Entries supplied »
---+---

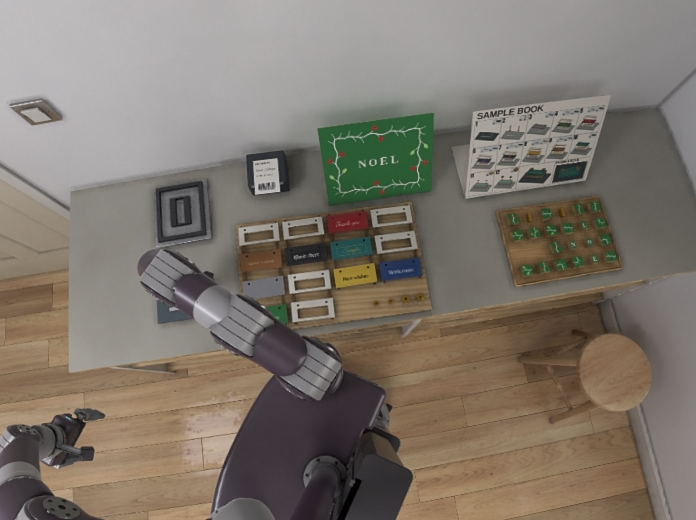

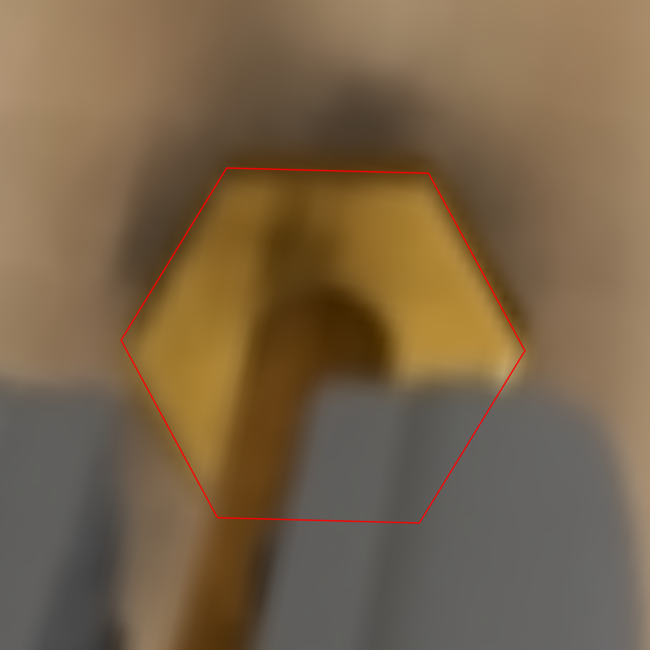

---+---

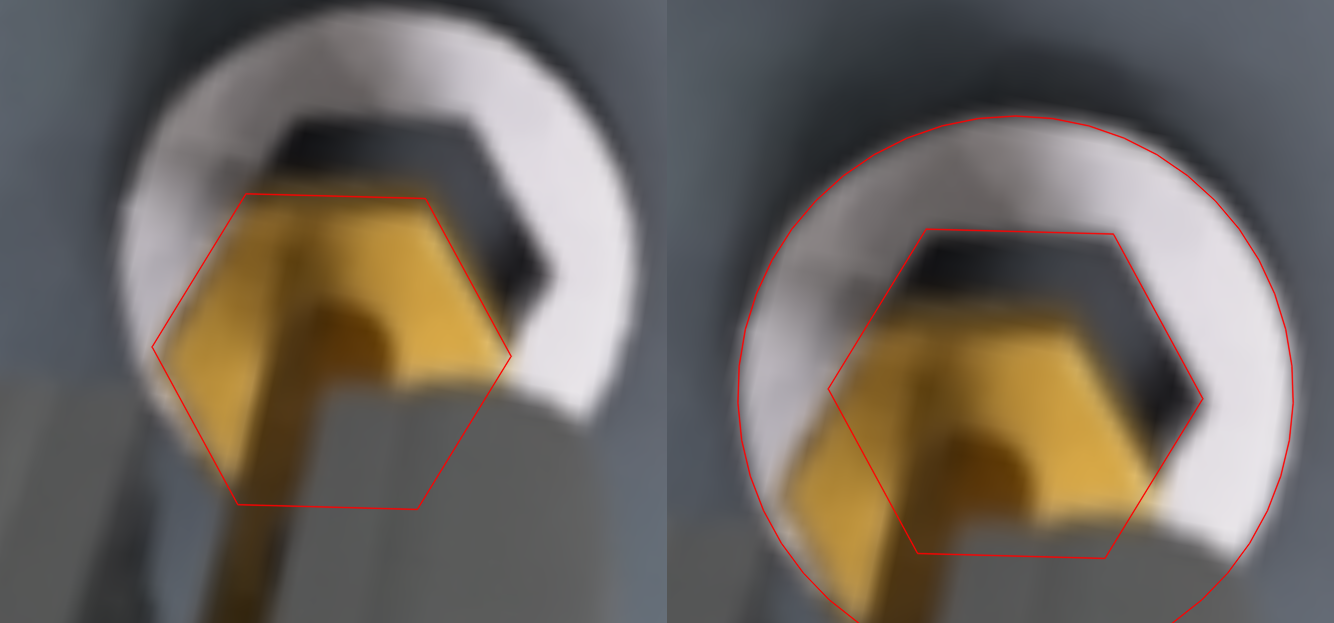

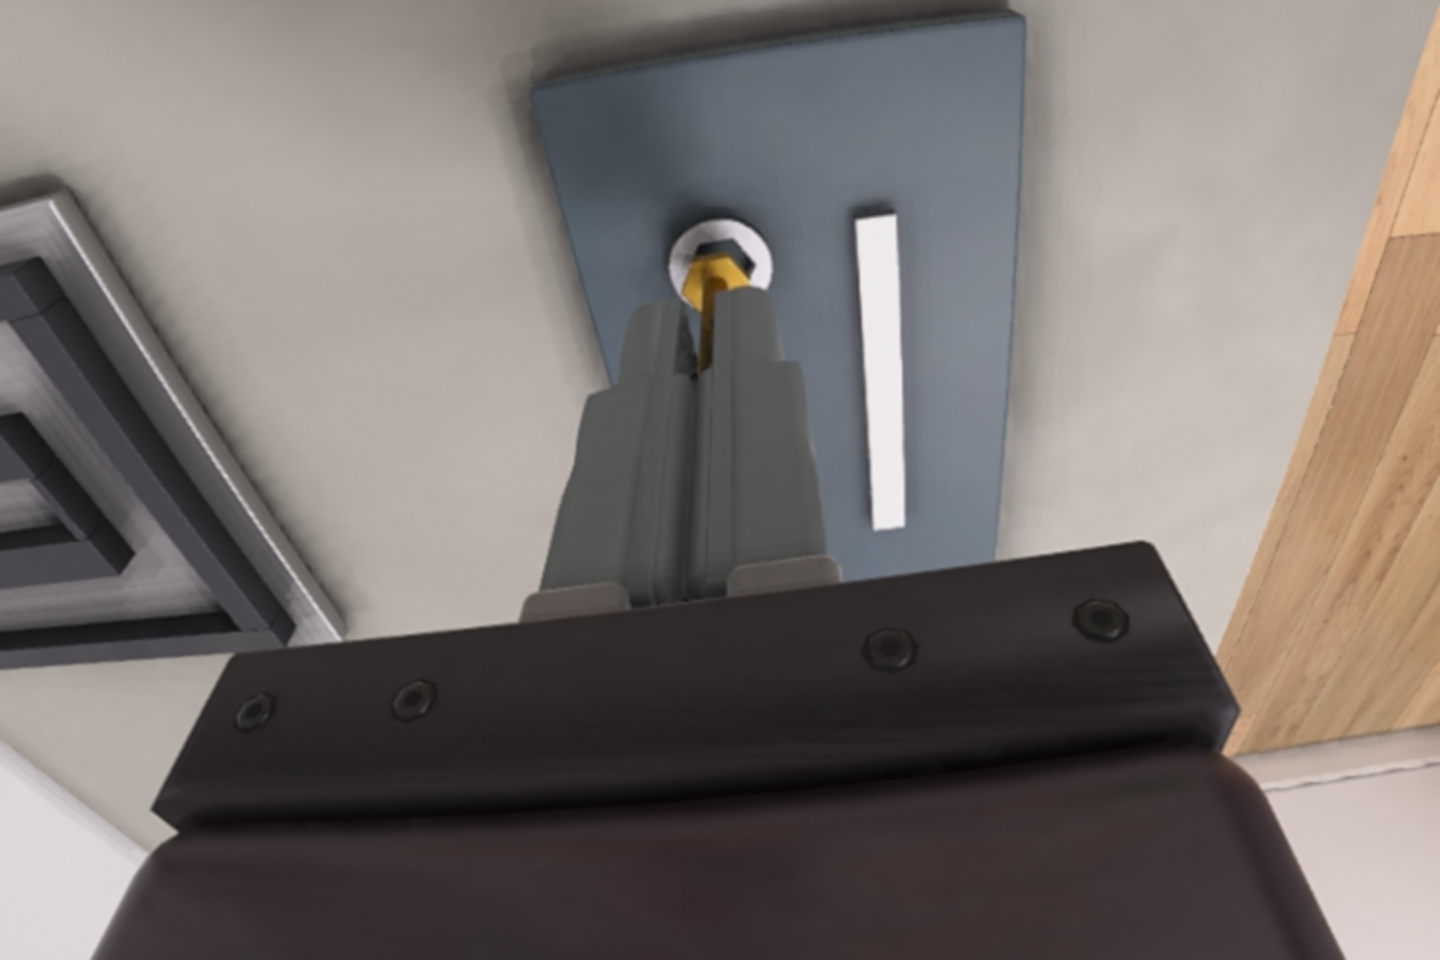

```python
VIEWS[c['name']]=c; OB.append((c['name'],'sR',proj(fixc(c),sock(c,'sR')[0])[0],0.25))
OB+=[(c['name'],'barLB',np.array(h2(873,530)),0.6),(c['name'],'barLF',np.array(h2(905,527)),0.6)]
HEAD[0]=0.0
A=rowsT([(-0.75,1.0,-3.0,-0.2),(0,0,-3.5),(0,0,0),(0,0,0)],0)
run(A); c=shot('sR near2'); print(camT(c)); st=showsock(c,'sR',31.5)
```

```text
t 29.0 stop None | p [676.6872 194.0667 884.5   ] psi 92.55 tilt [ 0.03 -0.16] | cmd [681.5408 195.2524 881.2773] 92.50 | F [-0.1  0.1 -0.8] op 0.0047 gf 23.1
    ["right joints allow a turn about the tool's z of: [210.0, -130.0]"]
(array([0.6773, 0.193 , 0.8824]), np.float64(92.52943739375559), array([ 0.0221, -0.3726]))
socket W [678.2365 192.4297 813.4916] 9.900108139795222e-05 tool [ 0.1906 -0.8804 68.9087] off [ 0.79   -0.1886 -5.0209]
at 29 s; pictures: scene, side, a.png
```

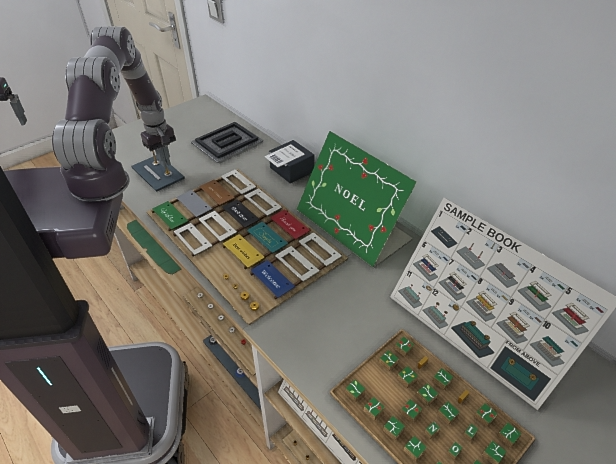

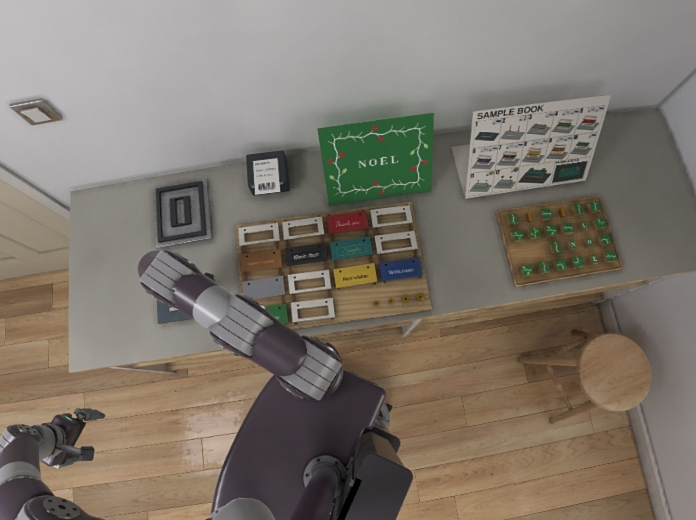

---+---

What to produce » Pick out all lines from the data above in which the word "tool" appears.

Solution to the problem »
    ["right joints allow a turn about the tool's z of: [210.0, -130.0]"]
socket W [678.2365 192.4297 813.4916] 9.900108139795222e-05 tool [ 0.1906 -0.8804 68.9087] off [ 0.79   -0.1886 -5.0209]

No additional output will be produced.